Part of what makes data collection and evaluation so challenging is that it’s not always clear what the most useful data to capture actually is. Last time, I talked about how an organization might determine what the most useful data is for evaluating performance of volunteers. It’s not as easy as it seems.
The most common approach to tracking volunteers is to simply count the total number. If I told you that my program recruits thousands of volunteers each year, you could reasonably conclude a few things: we do a good job recruiting volunteers, and our mission is compelling. But if you want to know something about volunteer performance or program efficiency, that number doesn’t offer much insight. Remember, volunteers require training, support, and oversight. Despite the free labor, an organization is still making an investment in time (read: money) to make sure they do their jobs well.

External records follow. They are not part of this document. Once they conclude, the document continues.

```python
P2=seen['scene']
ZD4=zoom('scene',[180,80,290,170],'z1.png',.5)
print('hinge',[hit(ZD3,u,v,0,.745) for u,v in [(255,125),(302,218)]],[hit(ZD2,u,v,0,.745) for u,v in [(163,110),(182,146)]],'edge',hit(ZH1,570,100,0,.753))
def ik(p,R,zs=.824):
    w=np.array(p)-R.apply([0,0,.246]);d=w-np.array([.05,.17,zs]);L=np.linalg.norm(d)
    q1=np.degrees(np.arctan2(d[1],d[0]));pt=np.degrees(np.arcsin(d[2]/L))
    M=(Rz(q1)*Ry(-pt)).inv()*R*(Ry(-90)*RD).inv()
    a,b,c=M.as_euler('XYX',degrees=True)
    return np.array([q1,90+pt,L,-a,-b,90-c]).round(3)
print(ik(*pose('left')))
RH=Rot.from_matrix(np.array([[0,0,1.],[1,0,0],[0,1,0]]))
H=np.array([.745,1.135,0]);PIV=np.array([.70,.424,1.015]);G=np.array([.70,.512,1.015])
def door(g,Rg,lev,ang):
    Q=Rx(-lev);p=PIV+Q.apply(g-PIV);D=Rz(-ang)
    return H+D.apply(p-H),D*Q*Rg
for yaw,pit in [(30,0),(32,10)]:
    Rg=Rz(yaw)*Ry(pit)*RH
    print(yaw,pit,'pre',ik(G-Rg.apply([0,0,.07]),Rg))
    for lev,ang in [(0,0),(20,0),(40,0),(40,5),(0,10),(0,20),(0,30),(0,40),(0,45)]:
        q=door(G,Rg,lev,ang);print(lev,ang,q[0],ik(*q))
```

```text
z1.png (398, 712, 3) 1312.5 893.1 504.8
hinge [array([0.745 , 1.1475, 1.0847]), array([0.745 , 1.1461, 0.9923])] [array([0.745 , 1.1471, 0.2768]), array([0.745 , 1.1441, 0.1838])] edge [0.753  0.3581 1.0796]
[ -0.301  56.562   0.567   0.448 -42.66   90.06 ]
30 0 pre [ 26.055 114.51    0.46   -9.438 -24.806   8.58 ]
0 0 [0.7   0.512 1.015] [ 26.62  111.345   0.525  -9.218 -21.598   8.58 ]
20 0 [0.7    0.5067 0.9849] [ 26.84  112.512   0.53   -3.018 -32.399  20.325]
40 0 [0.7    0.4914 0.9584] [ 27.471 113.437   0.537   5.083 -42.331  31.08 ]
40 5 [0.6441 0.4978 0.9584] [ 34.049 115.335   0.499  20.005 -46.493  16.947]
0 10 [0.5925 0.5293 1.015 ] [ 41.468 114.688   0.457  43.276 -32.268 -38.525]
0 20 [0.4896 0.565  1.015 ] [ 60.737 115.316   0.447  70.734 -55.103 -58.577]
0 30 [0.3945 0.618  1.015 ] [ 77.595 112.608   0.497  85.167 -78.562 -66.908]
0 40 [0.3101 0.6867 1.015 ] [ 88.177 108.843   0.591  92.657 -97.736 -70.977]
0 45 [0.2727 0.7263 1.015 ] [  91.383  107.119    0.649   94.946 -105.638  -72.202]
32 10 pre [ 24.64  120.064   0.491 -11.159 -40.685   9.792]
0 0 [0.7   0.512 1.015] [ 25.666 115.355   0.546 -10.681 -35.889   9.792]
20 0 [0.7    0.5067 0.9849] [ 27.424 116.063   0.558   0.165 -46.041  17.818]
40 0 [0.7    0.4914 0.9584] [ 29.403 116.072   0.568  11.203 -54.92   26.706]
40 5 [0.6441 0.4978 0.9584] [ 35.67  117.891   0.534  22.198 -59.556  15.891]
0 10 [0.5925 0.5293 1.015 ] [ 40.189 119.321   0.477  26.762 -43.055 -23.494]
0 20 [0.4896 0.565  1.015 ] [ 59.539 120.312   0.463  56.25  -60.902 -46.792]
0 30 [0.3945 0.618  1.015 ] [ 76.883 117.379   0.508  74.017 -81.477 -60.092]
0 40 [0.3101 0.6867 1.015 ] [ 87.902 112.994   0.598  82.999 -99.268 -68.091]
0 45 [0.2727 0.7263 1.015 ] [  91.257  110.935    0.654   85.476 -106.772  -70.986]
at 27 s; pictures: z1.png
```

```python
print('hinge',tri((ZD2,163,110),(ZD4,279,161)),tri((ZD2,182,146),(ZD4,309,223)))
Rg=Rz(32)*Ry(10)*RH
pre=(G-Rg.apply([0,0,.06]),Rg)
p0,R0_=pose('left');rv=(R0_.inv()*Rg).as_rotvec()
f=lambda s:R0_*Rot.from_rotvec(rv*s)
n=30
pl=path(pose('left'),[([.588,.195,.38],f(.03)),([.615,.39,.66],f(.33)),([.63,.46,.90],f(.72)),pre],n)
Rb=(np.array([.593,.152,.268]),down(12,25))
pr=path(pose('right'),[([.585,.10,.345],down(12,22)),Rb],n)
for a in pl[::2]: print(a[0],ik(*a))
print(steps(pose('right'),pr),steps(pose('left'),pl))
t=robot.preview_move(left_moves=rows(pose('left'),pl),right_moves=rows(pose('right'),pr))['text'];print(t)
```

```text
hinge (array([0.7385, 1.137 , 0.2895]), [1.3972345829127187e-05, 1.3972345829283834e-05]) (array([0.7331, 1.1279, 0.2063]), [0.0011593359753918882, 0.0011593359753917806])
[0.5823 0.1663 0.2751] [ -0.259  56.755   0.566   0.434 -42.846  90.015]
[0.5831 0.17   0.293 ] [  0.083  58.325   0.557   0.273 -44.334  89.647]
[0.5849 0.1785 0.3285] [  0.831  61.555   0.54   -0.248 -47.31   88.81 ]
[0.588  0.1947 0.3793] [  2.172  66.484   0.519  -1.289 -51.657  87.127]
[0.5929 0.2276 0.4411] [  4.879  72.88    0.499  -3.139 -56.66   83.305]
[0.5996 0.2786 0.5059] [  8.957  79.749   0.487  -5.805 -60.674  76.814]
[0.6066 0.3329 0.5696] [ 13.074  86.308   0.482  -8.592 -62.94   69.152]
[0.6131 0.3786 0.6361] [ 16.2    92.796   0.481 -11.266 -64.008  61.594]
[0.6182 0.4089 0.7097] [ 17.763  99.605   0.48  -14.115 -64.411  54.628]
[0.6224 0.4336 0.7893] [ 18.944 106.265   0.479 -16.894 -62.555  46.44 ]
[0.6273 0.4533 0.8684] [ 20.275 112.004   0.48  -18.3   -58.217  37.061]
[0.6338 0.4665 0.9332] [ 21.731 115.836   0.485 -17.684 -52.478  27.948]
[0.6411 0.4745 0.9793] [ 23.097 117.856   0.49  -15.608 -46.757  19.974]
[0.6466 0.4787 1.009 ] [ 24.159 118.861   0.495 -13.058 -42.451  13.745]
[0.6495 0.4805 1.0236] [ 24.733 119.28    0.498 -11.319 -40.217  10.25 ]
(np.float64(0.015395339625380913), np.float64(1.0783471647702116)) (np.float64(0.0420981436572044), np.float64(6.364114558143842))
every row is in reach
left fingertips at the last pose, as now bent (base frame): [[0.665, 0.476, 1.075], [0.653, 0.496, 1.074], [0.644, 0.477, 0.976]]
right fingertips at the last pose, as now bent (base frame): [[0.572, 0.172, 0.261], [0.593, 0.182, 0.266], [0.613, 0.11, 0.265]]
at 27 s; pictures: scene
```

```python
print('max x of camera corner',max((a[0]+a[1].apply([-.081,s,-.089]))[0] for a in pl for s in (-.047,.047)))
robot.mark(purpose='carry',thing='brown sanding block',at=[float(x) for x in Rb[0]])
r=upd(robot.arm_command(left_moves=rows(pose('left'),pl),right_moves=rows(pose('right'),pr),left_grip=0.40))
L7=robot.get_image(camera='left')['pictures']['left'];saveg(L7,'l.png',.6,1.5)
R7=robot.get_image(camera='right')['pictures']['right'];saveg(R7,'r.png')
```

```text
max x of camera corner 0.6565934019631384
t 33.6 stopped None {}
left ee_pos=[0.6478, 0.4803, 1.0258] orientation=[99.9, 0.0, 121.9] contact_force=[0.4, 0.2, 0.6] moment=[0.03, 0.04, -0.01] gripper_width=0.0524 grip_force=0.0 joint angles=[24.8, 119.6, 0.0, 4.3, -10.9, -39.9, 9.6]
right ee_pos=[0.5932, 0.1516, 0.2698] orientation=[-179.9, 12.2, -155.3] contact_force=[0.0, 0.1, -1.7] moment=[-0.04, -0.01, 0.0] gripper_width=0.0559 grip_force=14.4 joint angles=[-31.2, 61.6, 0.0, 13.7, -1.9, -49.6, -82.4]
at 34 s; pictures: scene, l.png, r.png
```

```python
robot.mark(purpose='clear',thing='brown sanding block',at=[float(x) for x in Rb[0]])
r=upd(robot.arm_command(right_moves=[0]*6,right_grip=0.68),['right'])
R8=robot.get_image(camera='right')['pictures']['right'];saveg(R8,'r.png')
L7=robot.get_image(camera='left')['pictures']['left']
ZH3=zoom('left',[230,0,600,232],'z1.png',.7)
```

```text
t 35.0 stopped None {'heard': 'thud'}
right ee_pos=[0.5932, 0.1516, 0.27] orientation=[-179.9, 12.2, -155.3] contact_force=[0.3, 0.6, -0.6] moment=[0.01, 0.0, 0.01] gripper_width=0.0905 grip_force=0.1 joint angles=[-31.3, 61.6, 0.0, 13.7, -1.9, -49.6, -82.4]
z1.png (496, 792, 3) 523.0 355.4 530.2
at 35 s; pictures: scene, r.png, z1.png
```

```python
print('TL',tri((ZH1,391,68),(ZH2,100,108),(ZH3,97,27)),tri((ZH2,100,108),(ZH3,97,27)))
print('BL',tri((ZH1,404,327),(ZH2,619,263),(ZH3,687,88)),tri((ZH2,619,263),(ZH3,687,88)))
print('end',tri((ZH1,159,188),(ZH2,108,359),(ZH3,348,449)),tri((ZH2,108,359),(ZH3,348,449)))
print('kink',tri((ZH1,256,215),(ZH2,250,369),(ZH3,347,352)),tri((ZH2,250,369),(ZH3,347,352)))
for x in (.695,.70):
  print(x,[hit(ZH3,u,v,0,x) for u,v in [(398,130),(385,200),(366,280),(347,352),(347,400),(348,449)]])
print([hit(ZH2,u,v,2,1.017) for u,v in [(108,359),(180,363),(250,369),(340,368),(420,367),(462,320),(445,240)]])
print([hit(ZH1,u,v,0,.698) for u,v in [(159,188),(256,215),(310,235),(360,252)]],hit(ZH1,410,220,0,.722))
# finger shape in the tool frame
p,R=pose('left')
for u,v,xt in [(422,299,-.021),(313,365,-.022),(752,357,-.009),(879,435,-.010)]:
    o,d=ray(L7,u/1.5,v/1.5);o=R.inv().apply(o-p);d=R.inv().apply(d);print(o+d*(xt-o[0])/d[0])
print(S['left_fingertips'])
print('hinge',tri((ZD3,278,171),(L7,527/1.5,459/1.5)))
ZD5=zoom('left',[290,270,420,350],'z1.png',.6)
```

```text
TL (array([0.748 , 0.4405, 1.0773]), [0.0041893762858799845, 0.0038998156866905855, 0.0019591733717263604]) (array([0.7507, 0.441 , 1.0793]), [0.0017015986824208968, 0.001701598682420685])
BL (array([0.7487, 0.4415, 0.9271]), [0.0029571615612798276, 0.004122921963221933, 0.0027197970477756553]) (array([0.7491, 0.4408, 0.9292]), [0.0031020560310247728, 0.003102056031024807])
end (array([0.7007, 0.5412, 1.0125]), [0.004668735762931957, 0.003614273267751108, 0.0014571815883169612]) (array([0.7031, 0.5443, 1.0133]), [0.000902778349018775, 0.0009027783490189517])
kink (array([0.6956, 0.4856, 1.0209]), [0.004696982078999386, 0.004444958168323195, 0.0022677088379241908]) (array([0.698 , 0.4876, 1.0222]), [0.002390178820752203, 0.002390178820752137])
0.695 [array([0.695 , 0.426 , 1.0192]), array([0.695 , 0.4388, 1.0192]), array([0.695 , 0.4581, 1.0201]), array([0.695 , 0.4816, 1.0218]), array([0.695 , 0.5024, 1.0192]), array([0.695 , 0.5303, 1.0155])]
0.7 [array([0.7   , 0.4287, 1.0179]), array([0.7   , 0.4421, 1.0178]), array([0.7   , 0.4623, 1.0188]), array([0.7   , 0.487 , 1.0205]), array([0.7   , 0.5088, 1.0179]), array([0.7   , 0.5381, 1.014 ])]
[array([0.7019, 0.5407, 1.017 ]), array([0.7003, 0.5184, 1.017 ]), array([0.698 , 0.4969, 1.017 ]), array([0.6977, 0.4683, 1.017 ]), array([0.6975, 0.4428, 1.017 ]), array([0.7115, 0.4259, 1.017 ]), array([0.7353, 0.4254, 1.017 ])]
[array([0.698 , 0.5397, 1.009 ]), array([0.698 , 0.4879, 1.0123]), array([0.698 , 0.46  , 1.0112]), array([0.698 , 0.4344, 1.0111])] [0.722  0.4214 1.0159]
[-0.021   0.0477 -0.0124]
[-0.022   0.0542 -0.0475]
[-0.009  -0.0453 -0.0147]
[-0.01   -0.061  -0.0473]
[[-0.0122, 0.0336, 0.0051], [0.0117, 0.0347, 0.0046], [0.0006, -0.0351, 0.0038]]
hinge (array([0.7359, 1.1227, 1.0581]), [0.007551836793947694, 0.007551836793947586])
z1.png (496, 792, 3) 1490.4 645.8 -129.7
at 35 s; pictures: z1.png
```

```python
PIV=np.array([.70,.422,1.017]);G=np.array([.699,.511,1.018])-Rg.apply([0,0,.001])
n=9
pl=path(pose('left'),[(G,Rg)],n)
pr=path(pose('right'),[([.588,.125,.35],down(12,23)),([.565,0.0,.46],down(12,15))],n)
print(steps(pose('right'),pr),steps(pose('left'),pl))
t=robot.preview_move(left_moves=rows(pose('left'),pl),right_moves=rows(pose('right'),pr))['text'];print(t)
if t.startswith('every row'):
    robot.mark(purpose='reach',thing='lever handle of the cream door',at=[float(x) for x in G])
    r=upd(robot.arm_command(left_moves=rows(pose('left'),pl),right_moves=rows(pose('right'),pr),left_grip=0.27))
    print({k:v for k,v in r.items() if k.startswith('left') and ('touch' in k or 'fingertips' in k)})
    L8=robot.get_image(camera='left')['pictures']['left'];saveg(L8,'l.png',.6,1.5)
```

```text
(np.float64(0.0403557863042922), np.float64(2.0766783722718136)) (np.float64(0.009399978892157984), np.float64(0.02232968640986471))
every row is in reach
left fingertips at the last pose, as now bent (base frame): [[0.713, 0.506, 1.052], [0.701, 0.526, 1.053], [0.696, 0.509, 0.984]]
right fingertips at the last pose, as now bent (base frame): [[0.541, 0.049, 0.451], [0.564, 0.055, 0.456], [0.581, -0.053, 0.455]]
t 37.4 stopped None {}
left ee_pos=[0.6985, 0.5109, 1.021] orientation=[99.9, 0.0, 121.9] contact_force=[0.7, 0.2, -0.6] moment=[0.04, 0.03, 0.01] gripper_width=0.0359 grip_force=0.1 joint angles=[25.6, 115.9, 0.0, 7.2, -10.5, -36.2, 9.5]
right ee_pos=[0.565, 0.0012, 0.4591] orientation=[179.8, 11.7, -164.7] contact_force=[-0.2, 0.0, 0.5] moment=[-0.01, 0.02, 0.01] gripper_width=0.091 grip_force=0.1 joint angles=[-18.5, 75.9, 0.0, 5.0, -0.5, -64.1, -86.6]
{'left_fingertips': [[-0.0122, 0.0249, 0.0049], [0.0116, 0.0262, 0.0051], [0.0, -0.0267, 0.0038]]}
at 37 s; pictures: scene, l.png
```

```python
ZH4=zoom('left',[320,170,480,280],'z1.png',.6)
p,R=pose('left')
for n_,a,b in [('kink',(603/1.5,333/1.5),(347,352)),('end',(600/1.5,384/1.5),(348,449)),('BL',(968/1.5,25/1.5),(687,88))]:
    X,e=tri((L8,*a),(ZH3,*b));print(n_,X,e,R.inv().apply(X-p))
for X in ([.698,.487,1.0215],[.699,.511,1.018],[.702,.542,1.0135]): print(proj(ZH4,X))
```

Instead, I might calculate volunteer performance relative to the cost to manage them. For example, if my volunteers make widgets, I would calculate the ratio of the cost to train and support each one versus the number of widgets they’re able to make.
If that ratio seemed too high, I might consider reducing the number of volunteers I use. This way I can use my limited resources to provide each one with more support, in the hopes that they get better at their jobs and make more widgets. Over time, I’d discover an optimal ratio, and have a better sense of the strategic investments necessary to grow the organization’s impact.
Ultimately, the data to use depends on the question you’re trying to answer and what you’re trying to achieve. But, we should make sure we know what the data is actually able to say.